Racismo institucional?
Autora do estudo e livro Esquadra de Polícia (Fundação Francisco Manuel dos Santos), a antropóloga Susana Durão sublinha que é “curioso que o critério étnico-social seja identificado para esses bairros”, mas “não para pensar a sociedade portuguesa em geral”. O que a leva a afirmar que “parece existir uma identificação estreita entre grupos étnico-sociais, imigração e pobreza”.
A antropóloga lembra as limitações na União Europeia quanto à identificação étnica: “O problema é a aglomeração semântica de todas essas categorias numa mescla que identifica pobreza com crime, violência, exclusão e necessidade de controlo. Porque não se usa essa categoria para caracterizar as classes médias das Avenidas Novas de Lisboa ou da Foz no Porto? São menos étnicos?”

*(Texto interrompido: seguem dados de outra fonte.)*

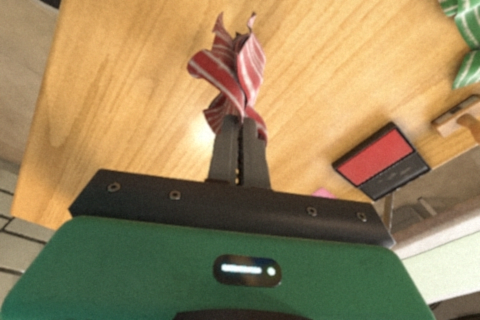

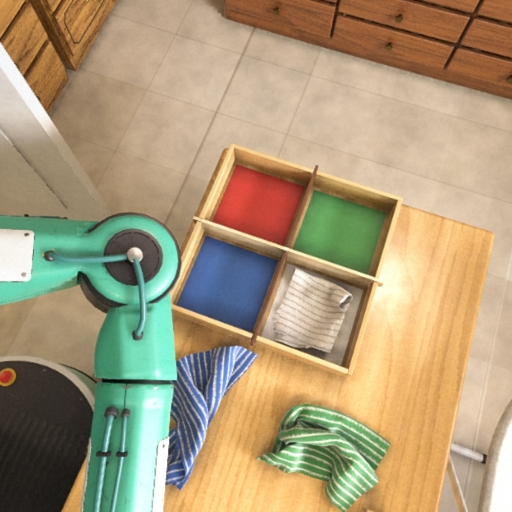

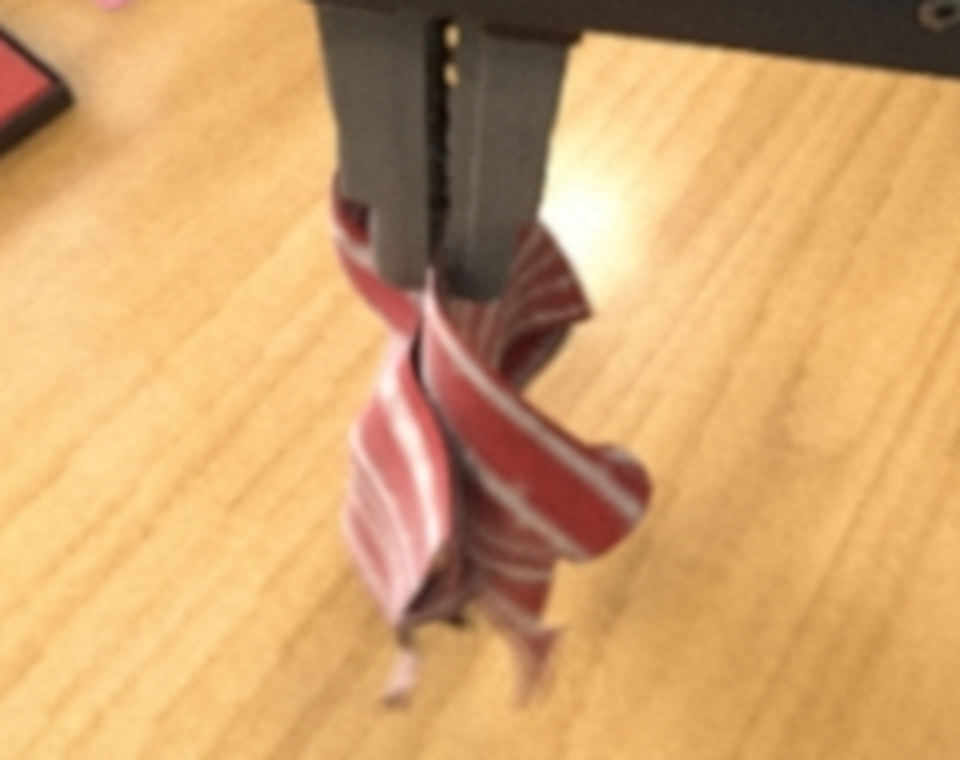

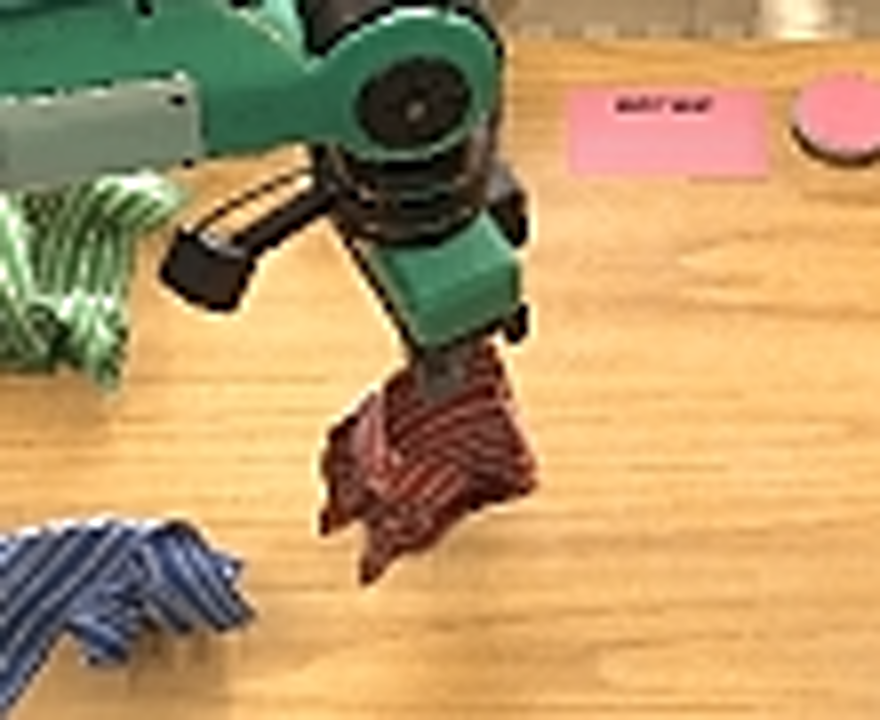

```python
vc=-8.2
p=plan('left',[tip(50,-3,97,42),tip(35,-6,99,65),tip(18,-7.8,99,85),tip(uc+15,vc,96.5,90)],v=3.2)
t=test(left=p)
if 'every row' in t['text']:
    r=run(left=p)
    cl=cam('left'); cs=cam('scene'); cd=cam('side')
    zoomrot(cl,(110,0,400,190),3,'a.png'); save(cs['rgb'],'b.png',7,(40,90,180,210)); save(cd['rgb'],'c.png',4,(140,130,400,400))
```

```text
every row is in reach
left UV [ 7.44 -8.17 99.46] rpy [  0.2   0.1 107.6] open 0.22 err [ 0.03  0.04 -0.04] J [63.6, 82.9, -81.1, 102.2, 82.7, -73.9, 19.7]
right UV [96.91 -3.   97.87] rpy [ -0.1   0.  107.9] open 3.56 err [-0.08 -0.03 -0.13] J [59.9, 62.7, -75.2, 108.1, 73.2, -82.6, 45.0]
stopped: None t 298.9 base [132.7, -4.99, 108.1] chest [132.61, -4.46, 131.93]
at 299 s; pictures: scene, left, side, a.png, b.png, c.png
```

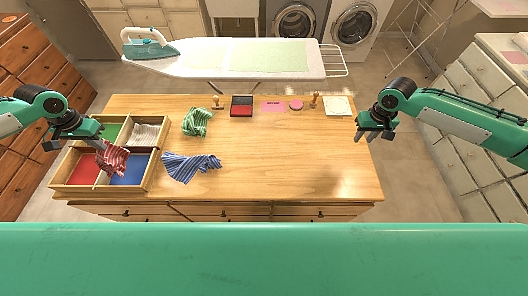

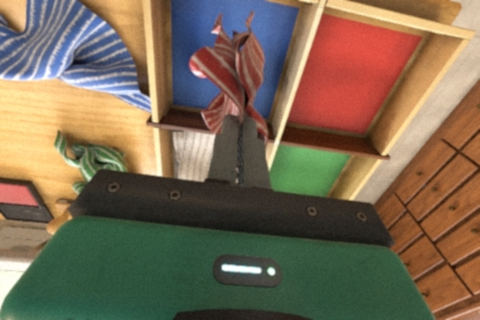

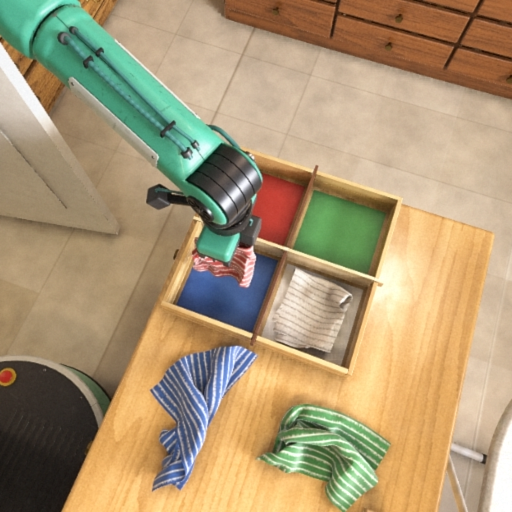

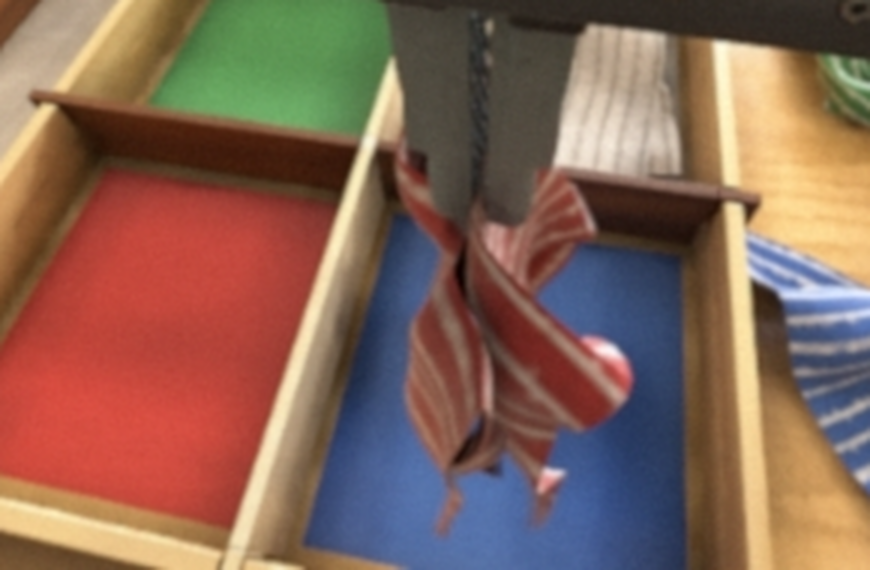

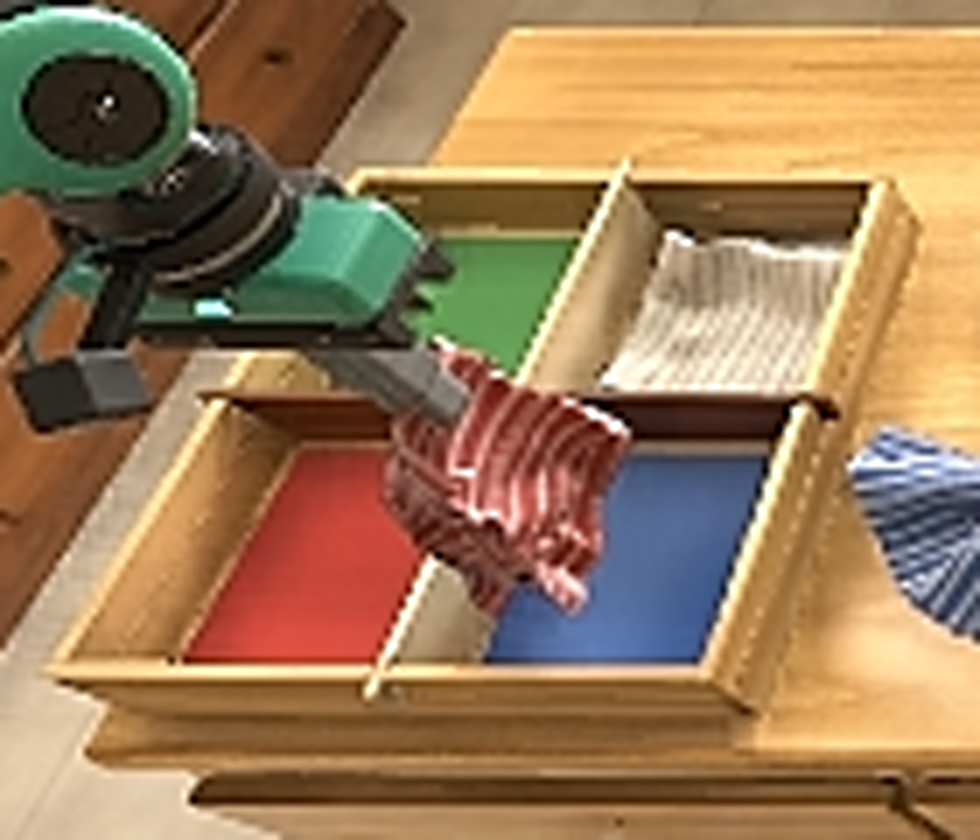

O geógrafo João Ferrão – que foi secretário de Estado do Ordenamento do Território e das Cidades entre 2005-2009 – acha que o problema não é, de facto, a referência à composição étnica de uma ZUS, pois isso faz parte da caracterização sócio-demográfica e revela-se útil se existir “convívio de comunidades com culturas muito diferentes” onde “podem surgir problemas que se resolvem com mediadores”. Nesse sentido, saber as características da população ajuda “a definir a intervenção mais adequada numa óptica preventiva, de mudança e de transformação e não de repressão”. “O problema é como se cola um objectivo a uma classificação que vai de estável a problemática. Uma composição étnico-social problemática para quem?”
Isso “naturaliza a ideia de que existe uma relação entre características de determinadas etnias e grau de perigosidade”, diz. “Estamos a fazer uma hierarquia entre várias comunidades, as que são perigosas e as que não são por serem mais parecidas com o perfil dominante em Portugal. Vamos dizer ‘todos os brancos comportam-se desta forma?’ É impensável! Fazer essa relação alimenta na opinião pública ideias erradas e aumenta a ideia de exclusão social, de discriminação.” Não tem dúvidas de que a consequência pode ser de “racismo institucional”: “A própria acção pública que deveria combater estes estereótipos está a legitimar e a dar visibilidade a essas relações”, conclui.
Também para o sociólogo Paulo Machado, investigador do Laboratório Nacional de Engenharia Civil (LNEC), coordenador de um estudo que avaliou a situação de segurança nas áreas metropolitanas de Lisboa e Porto em 2006, a pedido do Governo, aquela classificação faz “uma associação de causa-efeito entre a existência de minorias étnicas e a concentração e a existência de problemas com segurança”.
O critério estigmatiza, afirma o ex-director-geral da Administração Interna entre 2009 e 2011, e as forças de segurança quando associam “ascendência étnica a perigosidade” baseiam-se “nesse mesmo procedimento cognitivo diferenciador”. Lembra: “A formação nas Escolas de Formação Policial contraria esta assunção porque se baseia em critérios humanistas, princípios jurídicos e legais. Seria uma desgraça para a gestão da segurança pública em Portugal misturar preconceito com orientação técnico-policial.”